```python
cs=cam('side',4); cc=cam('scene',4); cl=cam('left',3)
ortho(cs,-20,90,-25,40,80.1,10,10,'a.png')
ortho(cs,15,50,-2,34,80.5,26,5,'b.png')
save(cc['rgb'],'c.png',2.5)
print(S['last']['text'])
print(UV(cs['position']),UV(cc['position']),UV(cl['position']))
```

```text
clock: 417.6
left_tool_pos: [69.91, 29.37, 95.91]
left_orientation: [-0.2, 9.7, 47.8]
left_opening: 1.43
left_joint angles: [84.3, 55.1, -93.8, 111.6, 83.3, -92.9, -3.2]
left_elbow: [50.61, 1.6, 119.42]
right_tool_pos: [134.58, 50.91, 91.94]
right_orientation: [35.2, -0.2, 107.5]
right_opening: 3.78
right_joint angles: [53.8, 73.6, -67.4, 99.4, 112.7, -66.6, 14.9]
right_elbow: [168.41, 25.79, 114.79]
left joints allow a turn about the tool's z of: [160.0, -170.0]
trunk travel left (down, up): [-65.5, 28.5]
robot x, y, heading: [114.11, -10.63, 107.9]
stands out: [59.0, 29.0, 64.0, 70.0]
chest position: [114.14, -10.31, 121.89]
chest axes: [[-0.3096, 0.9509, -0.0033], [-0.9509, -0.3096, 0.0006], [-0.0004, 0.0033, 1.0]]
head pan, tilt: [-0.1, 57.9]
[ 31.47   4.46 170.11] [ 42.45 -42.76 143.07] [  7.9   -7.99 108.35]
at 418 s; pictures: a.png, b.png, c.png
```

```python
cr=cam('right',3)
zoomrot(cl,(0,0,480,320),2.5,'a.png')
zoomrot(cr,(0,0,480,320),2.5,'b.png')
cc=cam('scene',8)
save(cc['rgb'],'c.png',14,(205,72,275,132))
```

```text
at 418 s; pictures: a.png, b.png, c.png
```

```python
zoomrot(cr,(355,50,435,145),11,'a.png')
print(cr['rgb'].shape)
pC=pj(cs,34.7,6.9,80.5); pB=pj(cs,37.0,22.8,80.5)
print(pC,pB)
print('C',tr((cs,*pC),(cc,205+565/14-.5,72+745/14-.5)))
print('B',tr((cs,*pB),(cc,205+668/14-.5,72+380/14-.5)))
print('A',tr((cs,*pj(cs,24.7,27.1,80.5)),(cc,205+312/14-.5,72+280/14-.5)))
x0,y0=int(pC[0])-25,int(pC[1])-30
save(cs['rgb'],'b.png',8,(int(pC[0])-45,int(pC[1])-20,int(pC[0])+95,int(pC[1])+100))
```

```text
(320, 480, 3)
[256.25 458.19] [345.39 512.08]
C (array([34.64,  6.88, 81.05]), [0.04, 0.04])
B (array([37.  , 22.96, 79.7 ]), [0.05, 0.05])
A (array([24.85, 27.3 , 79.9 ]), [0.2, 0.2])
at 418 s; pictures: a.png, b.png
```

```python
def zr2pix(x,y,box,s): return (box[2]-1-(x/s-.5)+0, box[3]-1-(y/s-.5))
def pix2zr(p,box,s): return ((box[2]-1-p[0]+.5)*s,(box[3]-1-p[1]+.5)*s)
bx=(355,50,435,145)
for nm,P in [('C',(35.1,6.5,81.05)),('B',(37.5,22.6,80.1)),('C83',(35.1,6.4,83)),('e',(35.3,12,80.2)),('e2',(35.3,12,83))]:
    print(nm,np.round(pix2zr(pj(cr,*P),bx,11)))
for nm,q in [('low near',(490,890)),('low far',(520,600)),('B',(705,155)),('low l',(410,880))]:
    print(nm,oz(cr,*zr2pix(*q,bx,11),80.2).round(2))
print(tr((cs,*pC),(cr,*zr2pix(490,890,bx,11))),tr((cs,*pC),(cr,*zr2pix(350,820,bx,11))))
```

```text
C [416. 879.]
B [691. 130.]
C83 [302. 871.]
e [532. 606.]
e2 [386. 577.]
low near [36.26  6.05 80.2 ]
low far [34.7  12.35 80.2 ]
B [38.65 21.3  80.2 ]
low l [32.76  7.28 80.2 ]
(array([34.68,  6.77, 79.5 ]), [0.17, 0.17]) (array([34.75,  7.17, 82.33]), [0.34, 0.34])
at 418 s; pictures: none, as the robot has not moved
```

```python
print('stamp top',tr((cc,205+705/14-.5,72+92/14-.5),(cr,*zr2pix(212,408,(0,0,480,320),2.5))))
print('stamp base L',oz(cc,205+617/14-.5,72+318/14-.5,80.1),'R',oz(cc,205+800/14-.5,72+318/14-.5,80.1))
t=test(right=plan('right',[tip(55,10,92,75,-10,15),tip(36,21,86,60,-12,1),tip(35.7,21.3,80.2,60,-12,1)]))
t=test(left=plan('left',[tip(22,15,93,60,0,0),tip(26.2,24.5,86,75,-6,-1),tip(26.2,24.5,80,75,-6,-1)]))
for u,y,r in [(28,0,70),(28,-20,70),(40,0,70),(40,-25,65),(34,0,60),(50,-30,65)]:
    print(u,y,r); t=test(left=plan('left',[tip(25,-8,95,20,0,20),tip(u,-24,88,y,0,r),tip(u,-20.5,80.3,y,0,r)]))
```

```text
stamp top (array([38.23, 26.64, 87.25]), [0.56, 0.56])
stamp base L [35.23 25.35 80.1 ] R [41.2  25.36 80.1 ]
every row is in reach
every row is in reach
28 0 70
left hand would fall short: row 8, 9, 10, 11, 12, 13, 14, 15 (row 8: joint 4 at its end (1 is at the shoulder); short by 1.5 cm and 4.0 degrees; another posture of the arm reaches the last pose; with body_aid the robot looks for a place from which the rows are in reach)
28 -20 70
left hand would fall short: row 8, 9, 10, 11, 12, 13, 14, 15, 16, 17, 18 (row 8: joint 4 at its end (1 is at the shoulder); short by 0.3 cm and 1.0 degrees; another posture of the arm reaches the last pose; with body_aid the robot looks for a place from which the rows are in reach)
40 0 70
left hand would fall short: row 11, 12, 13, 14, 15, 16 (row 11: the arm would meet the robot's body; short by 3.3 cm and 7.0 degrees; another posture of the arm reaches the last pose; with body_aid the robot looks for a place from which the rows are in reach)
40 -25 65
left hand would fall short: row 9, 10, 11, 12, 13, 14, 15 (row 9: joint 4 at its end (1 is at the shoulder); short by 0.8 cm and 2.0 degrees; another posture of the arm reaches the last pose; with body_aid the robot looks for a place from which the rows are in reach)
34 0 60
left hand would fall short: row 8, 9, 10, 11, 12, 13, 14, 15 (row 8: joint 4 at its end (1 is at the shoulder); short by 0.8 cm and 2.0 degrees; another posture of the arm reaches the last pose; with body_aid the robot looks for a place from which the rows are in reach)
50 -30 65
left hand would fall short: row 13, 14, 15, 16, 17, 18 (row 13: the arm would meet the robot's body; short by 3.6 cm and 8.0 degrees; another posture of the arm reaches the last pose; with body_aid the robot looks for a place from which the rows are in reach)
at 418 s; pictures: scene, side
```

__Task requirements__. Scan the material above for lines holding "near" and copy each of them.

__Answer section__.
for nm,q in [('low near',(490,890)),('low far',(520,600)),('B',(705,155)),('low l',(410,880))]:
low near [36.26  6.05 80.2 ]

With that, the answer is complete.